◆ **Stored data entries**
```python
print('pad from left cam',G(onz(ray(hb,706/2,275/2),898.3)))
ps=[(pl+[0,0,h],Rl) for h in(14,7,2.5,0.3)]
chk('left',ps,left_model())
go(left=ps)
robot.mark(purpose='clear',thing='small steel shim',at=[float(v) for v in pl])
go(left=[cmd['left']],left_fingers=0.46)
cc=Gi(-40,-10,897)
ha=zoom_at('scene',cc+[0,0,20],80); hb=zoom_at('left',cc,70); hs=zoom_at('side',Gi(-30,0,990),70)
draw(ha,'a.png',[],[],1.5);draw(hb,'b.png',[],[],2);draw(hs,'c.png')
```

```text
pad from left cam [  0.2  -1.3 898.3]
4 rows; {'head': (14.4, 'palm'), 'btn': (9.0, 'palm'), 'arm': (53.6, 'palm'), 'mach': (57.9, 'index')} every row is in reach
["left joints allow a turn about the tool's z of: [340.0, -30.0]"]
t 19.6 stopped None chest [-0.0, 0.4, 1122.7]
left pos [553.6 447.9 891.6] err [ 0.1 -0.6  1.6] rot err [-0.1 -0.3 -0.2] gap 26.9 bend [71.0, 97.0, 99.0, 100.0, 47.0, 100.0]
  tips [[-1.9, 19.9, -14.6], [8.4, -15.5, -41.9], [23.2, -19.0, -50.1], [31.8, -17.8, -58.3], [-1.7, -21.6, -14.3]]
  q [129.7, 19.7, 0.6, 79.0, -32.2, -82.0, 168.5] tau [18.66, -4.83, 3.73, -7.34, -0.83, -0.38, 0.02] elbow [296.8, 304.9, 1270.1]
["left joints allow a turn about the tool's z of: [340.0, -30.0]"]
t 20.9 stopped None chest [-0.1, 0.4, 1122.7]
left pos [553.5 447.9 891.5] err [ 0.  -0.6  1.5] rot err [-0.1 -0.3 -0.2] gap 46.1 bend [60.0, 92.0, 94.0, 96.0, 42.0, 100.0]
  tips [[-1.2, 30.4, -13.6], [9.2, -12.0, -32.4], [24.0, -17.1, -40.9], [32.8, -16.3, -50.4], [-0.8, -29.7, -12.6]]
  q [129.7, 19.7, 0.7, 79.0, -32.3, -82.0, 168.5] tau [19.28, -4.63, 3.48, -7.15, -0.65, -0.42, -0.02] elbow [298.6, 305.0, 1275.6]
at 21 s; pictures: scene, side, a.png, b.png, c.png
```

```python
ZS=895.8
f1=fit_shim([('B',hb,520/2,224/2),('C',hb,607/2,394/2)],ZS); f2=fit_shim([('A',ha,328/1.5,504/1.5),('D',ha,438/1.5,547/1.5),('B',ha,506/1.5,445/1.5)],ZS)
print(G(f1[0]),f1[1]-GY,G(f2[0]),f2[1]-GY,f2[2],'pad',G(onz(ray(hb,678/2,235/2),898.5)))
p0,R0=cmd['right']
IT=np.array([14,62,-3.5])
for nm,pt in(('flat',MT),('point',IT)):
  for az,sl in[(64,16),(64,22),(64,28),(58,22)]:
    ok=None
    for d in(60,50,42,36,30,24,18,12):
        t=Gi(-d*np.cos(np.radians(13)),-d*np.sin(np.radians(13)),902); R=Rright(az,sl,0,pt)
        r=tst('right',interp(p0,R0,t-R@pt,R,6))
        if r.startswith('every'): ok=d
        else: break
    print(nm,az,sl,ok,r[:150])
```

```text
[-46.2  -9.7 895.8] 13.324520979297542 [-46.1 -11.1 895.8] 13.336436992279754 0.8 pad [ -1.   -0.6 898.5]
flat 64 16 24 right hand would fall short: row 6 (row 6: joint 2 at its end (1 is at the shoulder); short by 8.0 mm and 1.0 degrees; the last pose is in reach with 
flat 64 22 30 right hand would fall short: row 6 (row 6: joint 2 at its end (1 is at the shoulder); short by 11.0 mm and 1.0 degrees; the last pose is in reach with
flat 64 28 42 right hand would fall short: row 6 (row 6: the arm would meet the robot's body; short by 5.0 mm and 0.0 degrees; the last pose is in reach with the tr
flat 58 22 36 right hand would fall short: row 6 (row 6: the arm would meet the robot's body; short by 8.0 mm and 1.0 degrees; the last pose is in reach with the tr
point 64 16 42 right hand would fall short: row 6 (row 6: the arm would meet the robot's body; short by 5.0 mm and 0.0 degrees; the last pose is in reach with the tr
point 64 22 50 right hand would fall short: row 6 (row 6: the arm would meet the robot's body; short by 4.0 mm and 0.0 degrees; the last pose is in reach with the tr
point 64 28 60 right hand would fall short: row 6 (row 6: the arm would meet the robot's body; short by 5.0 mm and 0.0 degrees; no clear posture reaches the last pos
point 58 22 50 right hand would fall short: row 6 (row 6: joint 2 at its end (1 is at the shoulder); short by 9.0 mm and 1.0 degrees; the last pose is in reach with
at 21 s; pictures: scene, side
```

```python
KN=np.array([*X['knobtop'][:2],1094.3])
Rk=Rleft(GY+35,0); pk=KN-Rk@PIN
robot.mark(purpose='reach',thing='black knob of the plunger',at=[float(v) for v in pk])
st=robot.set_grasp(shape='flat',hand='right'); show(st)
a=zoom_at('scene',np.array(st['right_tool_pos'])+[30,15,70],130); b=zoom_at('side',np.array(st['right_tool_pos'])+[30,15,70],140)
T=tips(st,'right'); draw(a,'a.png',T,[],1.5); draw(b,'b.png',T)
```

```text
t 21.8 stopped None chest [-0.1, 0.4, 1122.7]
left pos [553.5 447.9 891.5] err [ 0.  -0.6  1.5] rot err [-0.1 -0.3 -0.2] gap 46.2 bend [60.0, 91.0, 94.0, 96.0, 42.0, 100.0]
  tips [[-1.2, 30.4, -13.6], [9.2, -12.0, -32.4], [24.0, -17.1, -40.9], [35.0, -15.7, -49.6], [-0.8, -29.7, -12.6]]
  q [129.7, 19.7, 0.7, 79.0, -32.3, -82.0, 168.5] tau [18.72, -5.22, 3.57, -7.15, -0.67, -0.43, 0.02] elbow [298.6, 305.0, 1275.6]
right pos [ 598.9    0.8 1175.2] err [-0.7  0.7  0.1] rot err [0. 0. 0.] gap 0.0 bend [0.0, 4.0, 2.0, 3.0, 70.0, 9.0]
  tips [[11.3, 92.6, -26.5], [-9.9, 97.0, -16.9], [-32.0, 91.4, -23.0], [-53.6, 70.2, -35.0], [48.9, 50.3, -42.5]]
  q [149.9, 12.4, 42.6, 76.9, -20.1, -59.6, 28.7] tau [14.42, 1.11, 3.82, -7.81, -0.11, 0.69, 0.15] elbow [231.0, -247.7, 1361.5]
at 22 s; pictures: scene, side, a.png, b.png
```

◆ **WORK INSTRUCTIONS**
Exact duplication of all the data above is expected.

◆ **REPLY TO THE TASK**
```python
print('pad from left cam',G(onz(ray(hb,706/2,275/2),898.3)))
ps=[(pl+[0,0,h],Rl) for h in(14,7,2.5,0.3)]
chk('left',ps,left_model())
go(left=ps)
robot.mark(purpose='clear',thing='small steel shim',at=[float(v) for v in pl])
go(left=[cmd['left']],left_fingers=0.46)
cc=Gi(-40,-10,897)
ha=zoom_at('scene',cc+[0,0,20],80); hb=zoom_at('left',cc,70); hs=zoom_at('side',Gi(-30,0,990),70)
draw(ha,'a.png',[],[],1.5);draw(hb,'b.png',[],[],2);draw(hs,'c.png')
```

```text
pad from left cam [  0.2  -1.3 898.3]
4 rows; {'head': (14.4, 'palm'), 'btn': (9.0, 'palm'), 'arm': (53.6, 'palm'), 'mach': (57.9, 'index')} every row is in reach
["left joints allow a turn about the tool's z of: [340.0, -30.0]"]
t 19.6 stopped None chest [-0.0, 0.4, 1122.7]
left pos [553.6 447.9 891.6] err [ 0.1 -0.6  1.6] rot err [-0.1 -0.3 -0.2] gap 26.9 bend [71.0, 97.0, 99.0, 100.0, 47.0, 100.0]
  tips [[-1.9, 19.9, -14.6], [8.4, -15.5, -41.9], [23.2, -19.0, -50.1], [31.8, -17.8, -58.3], [-1.7, -21.6, -14.3]]
  q [129.7, 19.7, 0.6, 79.0, -32.2, -82.0, 168.5] tau [18.66, -4.83, 3.73, -7.34, -0.83, -0.38, 0.02] elbow [296.8, 304.9, 1270.1]
["left joints allow a turn about the tool's z of: [340.0, -30.0]"]
t 20.9 stopped None chest [-0.1, 0.4, 1122.7]
left pos [553.5 447.9 891.5] err [ 0.  -0.6  1.5] rot err [-0.1 -0.3 -0.2] gap 46.1 bend [60.0, 92.0, 94.0, 96.0, 42.0, 100.0]
  tips [[-1.2, 30.4, -13.6], [9.2, -12.0, -32.4], [24.0, -17.1, -40.9], [32.8, -16.3, -50.4], [-0.8, -29.7, -12.6]]
  q [129.7, 19.7, 0.7, 79.0, -32.3, -82.0, 168.5] tau [19.28, -4.63, 3.48, -7.15, -0.65, -0.42, -0.02] elbow [298.6, 305.0, 1275.6]
at 21 s; pictures: scene, side, a.png, b.png, c.png
```

```python
ZS=895.8
f1=fit_shim([('B',hb,520/2,224/2),('C',hb,607/2,394/2)],ZS); f2=fit_shim([('A',ha,328/1.5,504/1.5),('D',ha,438/1.5,547/1.5),('B',ha,506/1.5,445/1.5)],ZS)
print(G(f1[0]),f1[1]-GY,G(f2[0]),f2[1]-GY,f2[2],'pad',G(onz(ray(hb,678/2,235/2),898.5)))
p0,R0=cmd['right']
IT=np.array([14,62,-3.5])
for nm,pt in(('flat',MT),('point',IT)):
  for az,sl in[(64,16),(64,22),(64,28),(58,22)]:
    ok=None
    for d in(60,50,42,36,30,24,18,12):
        t=Gi(-d*np.cos(np.radians(13)),-d*np.sin(np.radians(13)),902); R=Rright(az,sl,0,pt)
        r=tst('right',interp(p0,R0,t-R@pt,R,6))
        if r.startswith('every'): ok=d
        else: break
    print(nm,az,sl,ok,r[:150])
```

```text
[-46.2  -9.7 895.8] 13.324520979297542 [-46.1 -11.1 895.8] 13.336436992279754 0.8 pad [ -1.   -0.6 898.5]
flat 64 16 24 right hand would fall short: row 6 (row 6: joint 2 at its end (1 is at the shoulder); short by 8.0 mm and 1.0 degrees; the last pose is in reach with 
flat 64 22 30 right hand would fall short: row 6 (row 6: joint 2 at its end (1 is at the shoulder); short by 11.0 mm and 1.0 degrees; the last pose is in reach with
flat 64 28 42 right hand would fall short: row 6 (row 6: the arm would meet the robot's body; short by 5.0 mm and 0.0 degrees; the last pose is in reach with the tr
flat 58 22 36 right hand would fall short: row 6 (row 6: the arm would meet the robot's body; short by 8.0 mm and 1.0 degrees; the last pose is in reach with the tr
point 64 16 42 right hand would fall short: row 6 (row 6: the arm would meet the robot's body; short by 5.0 mm and 0.0 degrees; the last pose is in reach with the tr
point 64 22 50 right hand would fall short: row 6 (row 6: the arm would meet the robot's body; short by 4.0 mm and 0.0 degrees; the last pose is in reach with the tr
point 64 28 60 right hand would fall short: row 6 (row 6: the arm would meet the robot's body; short by 5.0 mm and 0.0 degrees; no clear posture reaches the last pos
point 58 22 50 right hand would fall short: row 6 (row 6: joint 2 at its end (1 is at the shoulder); short by 9.0 mm and 1.0 degrees; the last pose is in reach with
at 21 s; pictures: scene, side
```

```python
KN=np.array([*X['knobtop'][:2],1094.3])
Rk=Rleft(GY+35,0); pk=KN-Rk@PIN
robot.mark(purpose='reach',thing='black knob of the plunger',at=[float(v) for v in pk])
st=robot.set_grasp(shape='flat',hand='right'); show(st)
a=zoom_at('scene',np.array(st['right_tool_pos'])+[30,15,70],130); b=zoom_at('side',np.array(st['right_tool_pos'])+[30,15,70],140)
T=tips(st,'right'); draw(a,'a.png',T,[],1.5); draw(b,'b.png',T)
```

```text
t 21.8 stopped None chest [-0.1, 0.4, 1122.7]
left pos [553.5 447.9 891.5] err [ 0.  -0.6  1.5] rot err [-0.1 -0.3 -0.2] gap 46.2 bend [60.0, 91.0, 94.0, 96.0, 42.0, 100.0]
  tips [[-1.2, 30.4, -13.6], [9.2, -12.0, -32.4], [24.0, -17.1, -40.9], [35.0, -15.7, -49.6], [-0.8, -29.7, -12.6]]
  q [129.7, 19.7, 0.7, 79.0, -32.3, -82.0, 168.5] tau [18.72, -5.22, 3.57, -7.15, -0.67, -0.43, 0.02] elbow [298.6, 305.0, 1275.6]
right pos [ 598.9    0.8 1175.2] err [-0.7  0.7  0.1] rot err [0. 0. 0.] gap 0.0 bend [0.0, 4.0, 2.0, 3.0, 70.0, 9.0]
  tips [[11.3, 92.6, -26.5], [-9.9, 97.0, -16.9], [-32.0, 91.4, -23.0], [-53.6, 70.2, -35.0], [48.9, 50.3, -42.5]]
  q [149.9, 12.4, 42.6, 76.9, -20.1, -59.6, 28.7] tau [14.42, 1.11, 3.82, -7.81, -0.11, 0.69, 0.15] elbow [231.0, -247.7, 1361.5]
at 22 s; pictures: scene, side, a.png, b.png
```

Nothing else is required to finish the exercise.